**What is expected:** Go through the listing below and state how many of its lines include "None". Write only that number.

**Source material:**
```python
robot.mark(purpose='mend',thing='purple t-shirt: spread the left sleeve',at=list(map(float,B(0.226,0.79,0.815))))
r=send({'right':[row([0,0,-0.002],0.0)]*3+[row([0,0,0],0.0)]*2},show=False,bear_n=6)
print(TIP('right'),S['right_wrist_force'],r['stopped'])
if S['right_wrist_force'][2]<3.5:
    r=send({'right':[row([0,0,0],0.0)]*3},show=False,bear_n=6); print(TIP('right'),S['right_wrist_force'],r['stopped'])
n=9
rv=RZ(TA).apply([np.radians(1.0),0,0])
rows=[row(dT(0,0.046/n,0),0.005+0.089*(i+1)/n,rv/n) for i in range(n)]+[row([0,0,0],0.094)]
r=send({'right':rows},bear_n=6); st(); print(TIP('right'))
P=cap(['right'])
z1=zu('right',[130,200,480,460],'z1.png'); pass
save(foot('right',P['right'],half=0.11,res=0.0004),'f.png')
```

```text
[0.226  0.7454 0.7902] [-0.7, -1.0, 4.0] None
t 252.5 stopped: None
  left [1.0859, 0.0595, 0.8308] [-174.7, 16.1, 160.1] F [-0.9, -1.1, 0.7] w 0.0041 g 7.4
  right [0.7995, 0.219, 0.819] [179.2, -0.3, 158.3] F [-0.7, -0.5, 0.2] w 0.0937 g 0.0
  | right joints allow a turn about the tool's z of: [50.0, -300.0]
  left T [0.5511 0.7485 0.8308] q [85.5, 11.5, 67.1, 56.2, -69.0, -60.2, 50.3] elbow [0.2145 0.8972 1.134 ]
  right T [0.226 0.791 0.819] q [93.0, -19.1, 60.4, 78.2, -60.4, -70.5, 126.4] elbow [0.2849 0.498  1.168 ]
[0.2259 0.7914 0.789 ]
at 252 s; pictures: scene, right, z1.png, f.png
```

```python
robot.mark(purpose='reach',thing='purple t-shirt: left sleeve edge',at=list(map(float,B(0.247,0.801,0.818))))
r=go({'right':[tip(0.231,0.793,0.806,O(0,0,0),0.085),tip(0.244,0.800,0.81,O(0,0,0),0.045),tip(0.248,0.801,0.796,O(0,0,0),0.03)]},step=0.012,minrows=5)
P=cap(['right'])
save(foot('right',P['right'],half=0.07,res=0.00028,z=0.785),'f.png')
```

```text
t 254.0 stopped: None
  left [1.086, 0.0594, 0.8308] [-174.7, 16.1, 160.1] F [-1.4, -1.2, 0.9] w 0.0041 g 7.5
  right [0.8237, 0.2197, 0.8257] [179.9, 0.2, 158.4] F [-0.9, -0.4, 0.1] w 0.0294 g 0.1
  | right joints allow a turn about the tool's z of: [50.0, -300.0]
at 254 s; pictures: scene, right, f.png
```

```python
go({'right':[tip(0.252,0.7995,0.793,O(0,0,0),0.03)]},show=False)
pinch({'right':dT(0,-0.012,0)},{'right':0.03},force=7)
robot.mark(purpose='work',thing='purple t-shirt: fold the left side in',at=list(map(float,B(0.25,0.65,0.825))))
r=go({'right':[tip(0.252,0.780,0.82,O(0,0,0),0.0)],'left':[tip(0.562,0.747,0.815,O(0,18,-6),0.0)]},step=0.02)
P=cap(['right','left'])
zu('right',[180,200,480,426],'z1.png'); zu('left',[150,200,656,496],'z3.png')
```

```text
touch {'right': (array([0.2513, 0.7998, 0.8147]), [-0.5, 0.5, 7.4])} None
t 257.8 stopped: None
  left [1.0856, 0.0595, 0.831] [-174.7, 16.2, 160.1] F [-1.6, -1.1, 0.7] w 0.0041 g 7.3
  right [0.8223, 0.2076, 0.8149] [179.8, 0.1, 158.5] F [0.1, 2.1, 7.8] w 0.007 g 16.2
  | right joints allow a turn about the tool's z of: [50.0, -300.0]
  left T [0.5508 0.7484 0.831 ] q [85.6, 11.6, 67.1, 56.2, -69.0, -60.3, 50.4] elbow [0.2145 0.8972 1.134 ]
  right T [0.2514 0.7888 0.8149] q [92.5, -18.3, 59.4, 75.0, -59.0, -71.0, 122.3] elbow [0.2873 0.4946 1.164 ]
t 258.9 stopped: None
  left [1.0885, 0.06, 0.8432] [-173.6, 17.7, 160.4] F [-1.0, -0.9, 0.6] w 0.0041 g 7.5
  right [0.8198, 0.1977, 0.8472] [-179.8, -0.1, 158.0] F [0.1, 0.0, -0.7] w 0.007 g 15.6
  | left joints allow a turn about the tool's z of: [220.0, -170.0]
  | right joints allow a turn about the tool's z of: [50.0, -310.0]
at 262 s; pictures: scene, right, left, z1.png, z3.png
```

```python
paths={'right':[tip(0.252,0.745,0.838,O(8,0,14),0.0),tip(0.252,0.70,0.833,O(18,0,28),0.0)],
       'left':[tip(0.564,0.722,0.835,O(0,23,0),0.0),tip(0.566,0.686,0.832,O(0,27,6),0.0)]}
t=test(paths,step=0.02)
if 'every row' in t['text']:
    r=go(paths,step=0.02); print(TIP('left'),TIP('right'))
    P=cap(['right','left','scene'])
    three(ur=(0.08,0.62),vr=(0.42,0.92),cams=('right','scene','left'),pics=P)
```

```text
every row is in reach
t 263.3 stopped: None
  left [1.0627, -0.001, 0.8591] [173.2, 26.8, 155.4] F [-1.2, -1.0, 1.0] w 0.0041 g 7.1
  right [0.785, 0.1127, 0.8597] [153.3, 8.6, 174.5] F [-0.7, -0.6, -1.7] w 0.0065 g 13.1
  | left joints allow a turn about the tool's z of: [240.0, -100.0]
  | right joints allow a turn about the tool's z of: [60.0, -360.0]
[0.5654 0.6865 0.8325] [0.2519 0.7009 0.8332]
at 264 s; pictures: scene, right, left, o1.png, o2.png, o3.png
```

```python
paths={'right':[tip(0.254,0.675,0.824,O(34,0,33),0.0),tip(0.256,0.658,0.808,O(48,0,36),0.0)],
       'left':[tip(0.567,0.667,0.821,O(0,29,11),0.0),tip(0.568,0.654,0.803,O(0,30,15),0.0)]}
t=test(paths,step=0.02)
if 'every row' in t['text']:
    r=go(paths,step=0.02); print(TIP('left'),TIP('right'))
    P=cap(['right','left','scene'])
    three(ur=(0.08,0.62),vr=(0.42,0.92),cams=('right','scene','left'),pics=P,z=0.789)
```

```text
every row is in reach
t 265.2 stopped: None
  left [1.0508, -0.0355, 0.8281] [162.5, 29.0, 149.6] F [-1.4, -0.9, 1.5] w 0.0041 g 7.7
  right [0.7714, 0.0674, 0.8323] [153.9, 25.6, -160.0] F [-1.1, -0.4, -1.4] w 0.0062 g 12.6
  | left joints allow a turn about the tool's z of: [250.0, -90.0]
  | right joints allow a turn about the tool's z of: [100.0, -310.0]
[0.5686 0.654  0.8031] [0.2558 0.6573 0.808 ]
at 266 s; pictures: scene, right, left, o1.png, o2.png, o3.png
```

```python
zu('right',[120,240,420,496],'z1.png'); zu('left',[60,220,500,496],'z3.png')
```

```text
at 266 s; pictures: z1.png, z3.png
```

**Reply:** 8